Wird zu häufig operiert? |
Christina Hohmann-Jeddi |
01.12.2022 14:00 Uhr |
Knotige Veränderungen an der Schilddrüse lassen sich bei fast jedem zweiten Erwachsenen in Deutschland finden. / Foto: Getty Images/Doucefleur
Fast jeder zweite Erwachsene in Deutschland hat knotige Veränderungen seiner Schilddrüse. Darauf weist die Deutsche Gesellschaft für Endokrinologie (DGE) in einer Mitteilung hin. Ein Grund hierfür ist der in Deutschland verbreitete Iodmangel.
Bei Anzeichen auf eine Krebserkrankung oder starker Vergrößerung der Drüse kann sie vorsorglich operiert werden. Bislang ging man davon aus, dass etwa 15 Prozent der Schilddrüsenknoten bösartig sind oder entarten können. Jetzt zeigt eine deutsche Langzeituntersuchung, dass der Prozentsatz wohl deutlich geringer ist.
Eine Arbeitsgruppe um Professor Dr. Martin Grußendorf von der Universitätsklinik Düsseldorf hatte in den Jahren zwischen 1989 und 2013 in einem endokrinologischen Zentrum 17.592 Patientinnen und Patienten mit Schilddrüsenknoten von mehr als 1 cm Durchmesser untersucht. 1904 von ihnen wurden operiert und 6731 länger als ein Jahr nachverfolgt (davon 1165 länger als zehn Jahre und bis zu 23 Jahren).
Bei 155 Patientinnen und Patienten konnten im Jahr nach der Erstvorstellung Malignome histologisch nachgewiesen werden, bei weiteren 25 wurde ein Malignom in den Jahren zwei bis fünf entdeckt und bei weiteren neun in den Jahren sechs bis zehn. Danach wurden bis 23 Jahre nach Erstdiagnose der Knoten keine weiteren bösartigen Veränderungen festgestellt. Insgesamt diagnostizierten Ärztinnen und Ärzte bei 189 Patienten Schilddrüsenkrebs. Dies entspricht einer Malignitätsrate von 1,1 Prozent, berichtet das Team im »European Thyroid Journal«.
Die Daten bestätigen Zahlen des Robert-Koch-Instituts zur Häufigkeit von Schilddrüsenkrebs. Dort wurden in 25 Jahren bundesweit 103.300 Fälle erfasst. »Die daraus abgeleitete Krebsrate von Knoten der Schilddrüse liegt bei etwa 1 Prozent und damit bei nur circa einem Zehntel der in den Leitlinien angegebenen Rate«, sagt Grußendorff in der Mitteilung.
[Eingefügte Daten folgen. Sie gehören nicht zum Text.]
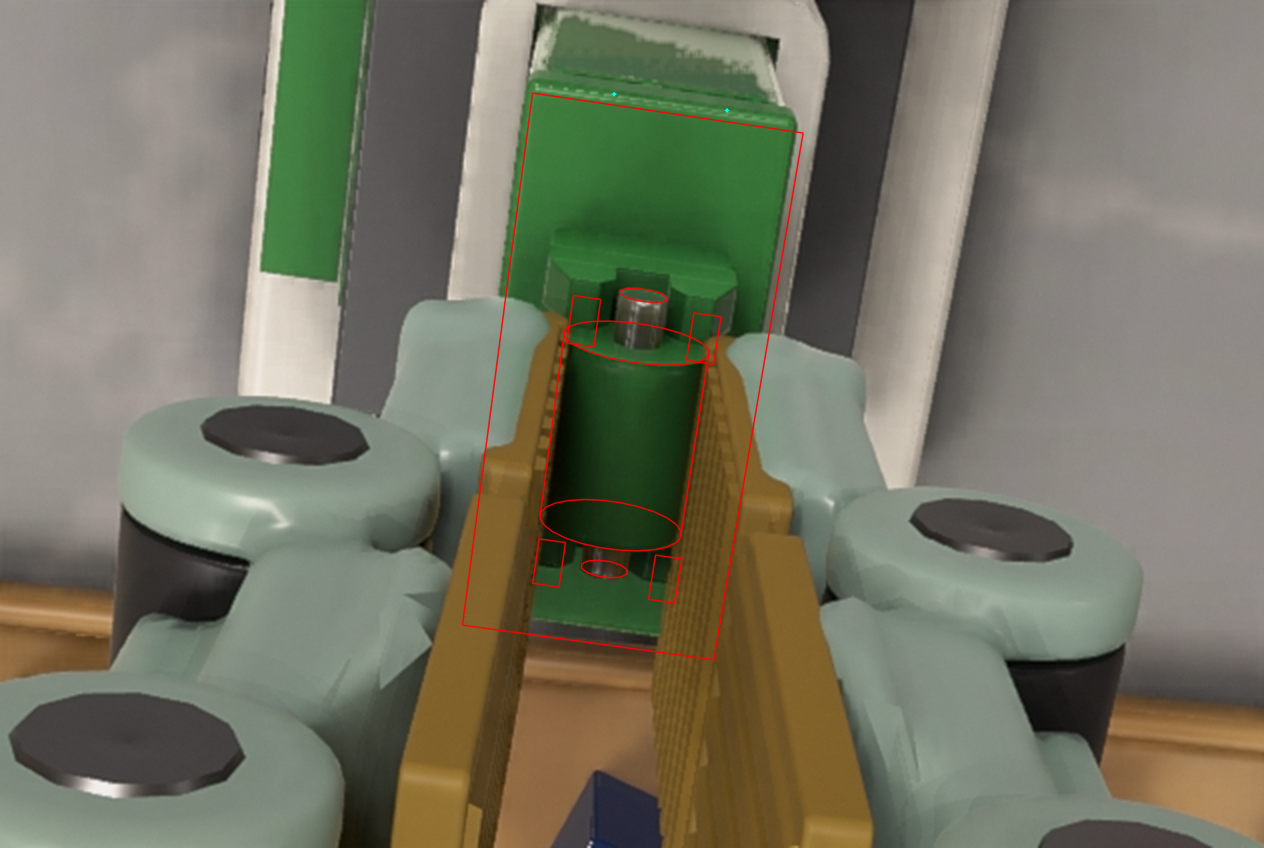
»Diese neuen Zahlen sollten in die Risikoabschätzung beim Umgang mit den Knoten einfließen, insbesondere auch was die OP-Entscheidung angeht«, so Grußendorf. Das fordert auch die DGE. Momentan werden in Deutschland jährlich rund 56.000 Schilddrüsenoperationen durchgeführt. »Das sind circa 70 Operationen pro 100.000 Einwohner. Im europäischen Durchschnitt liegen die Zahlen jedoch mit 47 Operationen pro 100.000 Einwohner deutlich niedriger.«
Deutschland ist bekanntermaßen ein Iodmangelgebiet. Um Überdiagnostik und Übertherapie zu vermeiden, sollte hier laut der DGE auf ein routinemäßiges Ultraschall-Screening der Schilddrüse verzichtet werden, wenn keine Hinweise auf eine Schilddrüsenerkrankung vorliegen. Wird ein Knoten mit einem Durchmesser von mehr als 1 cm nachgewiesen, sollte zunächst eine Sonografie mit einer standardisierten Befundung nach TIRADS (Thyroid Imaging And Reporting System) erfolgen.
Außerdem rät die Fachgesellschaft, im Blut den TSH-Wert zu bestimmen. Weicht er von der Norm ab, sollten im nächsten Schritt zusätzlich die Schilddrüsenhormone fT4 und fT3 gemessen werden. »Ebenso empfehlen wir die Bestimmung des Calcitonin-Wertes«, so der Experte. Dadurch könnten die in etwa 0,5 Prozent der Fälle auftretenden sogenannten C-Zell-Karzinome frühzeitig entdeckt werden.
Hat man sich entschieden, den Knoten zu beobachten, sollte man ihn nach sechs bis zwölf Monaten erneut per Ultraschall kontrollieren und bei weiterhin unauffälligem Befund eine weitere Nachkontrolle nach zwei bis drei Jahren durchführen. »Da bei initial unauffälligen Schilddrüsenknoten danach nur noch sehr wenige Malignome auftreten, muss der Stellenwert einer langjährigen Nachsorge jedoch kritisch hinterfragt werden«, ergänzt Grußendorf.